Appeals court upholds Illinois ban on concealed firearms on public transit
A federal appeals court has upheld an Illinois law banning concealed firearms on public transit, finding it does not violate the Second Amendment.
A panel of the 7th Circuit Court of Appeals overturned a ruling last year from a federal judge in Rockford, who had declared the law unconstitutional. That ruling had applied only to four gun owners who had sued over the law, and so the ban had remained in effect for everyone else.

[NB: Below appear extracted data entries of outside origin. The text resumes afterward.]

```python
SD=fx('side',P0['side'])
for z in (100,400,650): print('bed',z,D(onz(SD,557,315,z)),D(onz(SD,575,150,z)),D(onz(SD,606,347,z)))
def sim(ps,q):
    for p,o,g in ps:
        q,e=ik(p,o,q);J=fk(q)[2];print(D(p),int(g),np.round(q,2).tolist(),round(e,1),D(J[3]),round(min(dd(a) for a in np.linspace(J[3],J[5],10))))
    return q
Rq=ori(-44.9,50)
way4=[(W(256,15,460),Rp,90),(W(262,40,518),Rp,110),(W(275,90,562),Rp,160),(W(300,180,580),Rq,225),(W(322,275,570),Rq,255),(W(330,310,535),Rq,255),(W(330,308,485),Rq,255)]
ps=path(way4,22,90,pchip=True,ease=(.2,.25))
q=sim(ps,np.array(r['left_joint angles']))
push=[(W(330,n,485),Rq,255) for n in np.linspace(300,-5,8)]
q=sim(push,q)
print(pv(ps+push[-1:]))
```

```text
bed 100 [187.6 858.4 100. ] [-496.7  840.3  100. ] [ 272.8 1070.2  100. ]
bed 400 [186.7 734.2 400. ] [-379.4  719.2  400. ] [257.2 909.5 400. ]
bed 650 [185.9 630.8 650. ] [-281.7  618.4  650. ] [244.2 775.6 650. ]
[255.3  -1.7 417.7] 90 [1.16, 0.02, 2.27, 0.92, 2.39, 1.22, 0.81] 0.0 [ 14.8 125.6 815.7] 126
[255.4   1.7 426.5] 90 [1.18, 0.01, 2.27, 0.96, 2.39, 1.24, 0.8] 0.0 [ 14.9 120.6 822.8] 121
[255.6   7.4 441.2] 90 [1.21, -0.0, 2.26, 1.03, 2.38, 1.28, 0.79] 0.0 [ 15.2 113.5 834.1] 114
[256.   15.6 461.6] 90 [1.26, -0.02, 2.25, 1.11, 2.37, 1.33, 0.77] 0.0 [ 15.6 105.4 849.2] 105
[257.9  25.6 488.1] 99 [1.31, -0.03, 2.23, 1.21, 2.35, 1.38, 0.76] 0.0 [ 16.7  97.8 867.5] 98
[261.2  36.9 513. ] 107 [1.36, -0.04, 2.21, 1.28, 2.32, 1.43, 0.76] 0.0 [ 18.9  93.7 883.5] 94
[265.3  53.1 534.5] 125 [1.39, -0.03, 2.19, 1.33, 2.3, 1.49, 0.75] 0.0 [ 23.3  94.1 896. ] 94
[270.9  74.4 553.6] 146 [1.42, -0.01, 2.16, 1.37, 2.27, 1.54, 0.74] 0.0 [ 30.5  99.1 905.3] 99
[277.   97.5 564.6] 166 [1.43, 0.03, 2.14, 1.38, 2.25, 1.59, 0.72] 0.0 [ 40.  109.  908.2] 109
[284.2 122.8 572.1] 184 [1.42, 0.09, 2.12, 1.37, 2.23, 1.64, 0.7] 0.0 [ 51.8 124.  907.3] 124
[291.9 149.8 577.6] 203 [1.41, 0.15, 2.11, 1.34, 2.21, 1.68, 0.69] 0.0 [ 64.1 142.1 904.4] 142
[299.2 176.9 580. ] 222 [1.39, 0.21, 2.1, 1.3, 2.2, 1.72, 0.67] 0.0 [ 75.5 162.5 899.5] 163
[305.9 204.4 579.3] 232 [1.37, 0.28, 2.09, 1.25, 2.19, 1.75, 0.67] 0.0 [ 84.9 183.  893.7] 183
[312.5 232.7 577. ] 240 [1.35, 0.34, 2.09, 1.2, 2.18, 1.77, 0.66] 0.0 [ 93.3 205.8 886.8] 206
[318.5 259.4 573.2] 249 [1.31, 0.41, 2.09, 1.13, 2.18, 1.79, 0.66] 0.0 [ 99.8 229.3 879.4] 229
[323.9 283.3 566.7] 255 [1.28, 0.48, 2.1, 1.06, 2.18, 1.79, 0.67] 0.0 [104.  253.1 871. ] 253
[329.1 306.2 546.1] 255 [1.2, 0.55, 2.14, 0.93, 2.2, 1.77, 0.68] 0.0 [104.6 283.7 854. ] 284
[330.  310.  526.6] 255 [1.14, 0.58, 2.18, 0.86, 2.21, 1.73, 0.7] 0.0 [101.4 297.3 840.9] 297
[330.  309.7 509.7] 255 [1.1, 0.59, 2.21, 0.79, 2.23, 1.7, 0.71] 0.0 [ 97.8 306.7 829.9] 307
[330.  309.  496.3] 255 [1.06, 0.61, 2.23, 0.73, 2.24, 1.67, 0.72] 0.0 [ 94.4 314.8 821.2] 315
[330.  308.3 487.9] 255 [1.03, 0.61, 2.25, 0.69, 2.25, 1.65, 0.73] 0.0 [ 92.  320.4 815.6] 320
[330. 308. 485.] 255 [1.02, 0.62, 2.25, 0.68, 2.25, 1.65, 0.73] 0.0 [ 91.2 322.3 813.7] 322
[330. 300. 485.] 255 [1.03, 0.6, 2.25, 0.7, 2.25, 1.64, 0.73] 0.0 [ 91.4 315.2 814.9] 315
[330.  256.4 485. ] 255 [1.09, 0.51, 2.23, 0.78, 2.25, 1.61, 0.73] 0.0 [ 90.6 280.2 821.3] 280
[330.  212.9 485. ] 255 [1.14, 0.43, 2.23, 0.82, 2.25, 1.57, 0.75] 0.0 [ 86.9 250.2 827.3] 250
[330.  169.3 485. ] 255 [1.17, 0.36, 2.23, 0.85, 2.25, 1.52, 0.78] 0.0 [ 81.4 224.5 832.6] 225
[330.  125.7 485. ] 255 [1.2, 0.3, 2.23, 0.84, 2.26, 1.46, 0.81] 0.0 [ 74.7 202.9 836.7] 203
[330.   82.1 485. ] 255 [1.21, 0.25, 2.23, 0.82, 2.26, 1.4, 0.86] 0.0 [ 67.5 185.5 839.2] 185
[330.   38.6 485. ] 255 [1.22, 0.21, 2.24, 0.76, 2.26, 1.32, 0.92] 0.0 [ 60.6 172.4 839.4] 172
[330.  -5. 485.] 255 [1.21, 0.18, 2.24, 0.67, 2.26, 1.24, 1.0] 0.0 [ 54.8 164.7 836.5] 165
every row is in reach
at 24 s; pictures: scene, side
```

"The Second Amendment protects an individual's right to self-defense. It does not bar the people's representatives from enacting laws — consistent with our nation's historical tradition of regulation — that ensure public transportation systems remain free from accessible firearms," 7th Circuit Judge Joshua Kolar wrote in overturning the earlier ruling. "We are asked whether the state may temporarily disarm its citizens as they travel in crowded and confined metal tubes unlike anything the Founders envisioned. We draw from the lessons of our nation's historical regulatory traditions and find no Second Amendment violation in such a regulation."
Four people filed a federal lawsuit in 2022 because they couldn't take a concealed firearm on the CTA or Metra. They claimed it violated their right to self-defense, and as a result they didn't use public transportation as much as they would have liked.
But the appeals court determined the law banning concealed carry on public transit in Illinois is similar to other bans on carrying firearms in "sensitive and crowded, confined places," such as courthouses, state capitol buildings, airplanes, and schools.
"The Supreme Court has repeatedly recognized that 'laws forbidding the carrying of firearms in sensitive places such as schools and government buildings' are consistent with the Second Amendment," the court ruled.
It was not immediately clear if the plaintiffs in this case planned to appeal the latest ruling to the full 7th Circuit Court of Appeals or the U.S. Supreme Court.